- Badarpur Railway Town Location in Assam, India Badarpur Railway Town Badarpur Railway Town (India)
- Coordinates: 24°51′44″N 92°33′34″E﻿ / ﻿24.86222°N 92.55944°E
- Country: India
- State: Assam
- District: Cachar

Population (2001)
- • Total: 9,940

Languages
- • Official: Bengali and Meitei (Manipuri)
- Time zone: UTC+5:30 (IST)
- Vehicle registration: AS

= Badarpur Railway Town =

Badarpur Railway Town is a census town in Cachar district in the state of Assam, India. Together with adjacent Badarpur Town, it forms the Badarpur Urban Area, one of two notified urban areas in the district.

==Demographics==
Bengali and Meitei (Manipuri) are the official languages of this place.
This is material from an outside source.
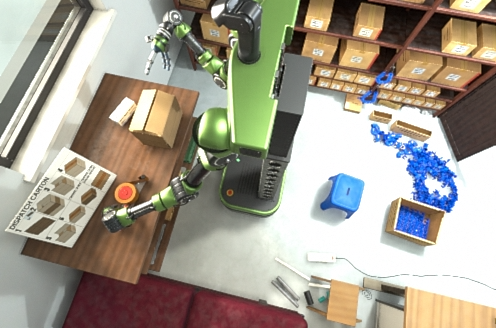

As of 2001 India census, Badarpur Railway Town had a population of 9940. Males constitute 51% of the population and females 49%. Badarpur Town has an average literacy rate of 84%, higher than the national average of 59.5%; with 53% of the males and 47% of females literate. 8% of the population is under 6 years of age. Majority of the population of Badarpur Railway Town is from East Bengal (Bangladesh) who migrated during and after the partition.